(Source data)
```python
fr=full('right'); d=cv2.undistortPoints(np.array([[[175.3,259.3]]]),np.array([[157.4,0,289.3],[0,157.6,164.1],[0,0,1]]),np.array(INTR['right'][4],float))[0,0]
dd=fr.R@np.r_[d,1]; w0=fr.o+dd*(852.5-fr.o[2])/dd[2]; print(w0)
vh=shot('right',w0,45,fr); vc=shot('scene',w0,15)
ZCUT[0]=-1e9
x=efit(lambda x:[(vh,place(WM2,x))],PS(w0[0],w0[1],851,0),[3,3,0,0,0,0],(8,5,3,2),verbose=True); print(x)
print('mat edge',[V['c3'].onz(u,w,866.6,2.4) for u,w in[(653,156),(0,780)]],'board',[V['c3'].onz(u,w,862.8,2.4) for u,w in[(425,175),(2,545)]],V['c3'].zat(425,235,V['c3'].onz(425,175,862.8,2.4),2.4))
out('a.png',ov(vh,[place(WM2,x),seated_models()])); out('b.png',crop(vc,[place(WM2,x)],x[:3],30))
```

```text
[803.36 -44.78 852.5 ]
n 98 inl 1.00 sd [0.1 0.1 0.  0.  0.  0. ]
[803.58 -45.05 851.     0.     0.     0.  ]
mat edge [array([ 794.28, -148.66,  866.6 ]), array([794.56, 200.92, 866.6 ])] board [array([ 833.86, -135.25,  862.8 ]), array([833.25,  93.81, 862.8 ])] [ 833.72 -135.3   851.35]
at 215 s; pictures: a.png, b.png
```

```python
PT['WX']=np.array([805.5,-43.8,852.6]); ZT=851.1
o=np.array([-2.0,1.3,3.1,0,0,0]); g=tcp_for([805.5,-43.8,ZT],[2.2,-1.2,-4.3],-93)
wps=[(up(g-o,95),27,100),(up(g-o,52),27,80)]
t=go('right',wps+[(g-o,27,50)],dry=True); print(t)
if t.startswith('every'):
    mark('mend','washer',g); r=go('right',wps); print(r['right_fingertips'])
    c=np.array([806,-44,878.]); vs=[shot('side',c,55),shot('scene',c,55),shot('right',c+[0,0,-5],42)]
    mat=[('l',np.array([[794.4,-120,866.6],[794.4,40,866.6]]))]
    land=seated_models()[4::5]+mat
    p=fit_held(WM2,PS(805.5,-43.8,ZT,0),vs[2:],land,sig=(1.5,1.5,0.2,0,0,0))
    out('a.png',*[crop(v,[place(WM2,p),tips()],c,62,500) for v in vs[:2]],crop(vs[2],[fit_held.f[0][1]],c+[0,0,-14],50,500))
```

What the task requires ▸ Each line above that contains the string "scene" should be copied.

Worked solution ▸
vh=shot('right',w0,45,fr); vc=shot('scene',w0,15)
    c=np.array([806,-44,878.]); vs=[shot('side',c,55),shot('scene',c,55),shot('right',c+[0,0,-5],42)]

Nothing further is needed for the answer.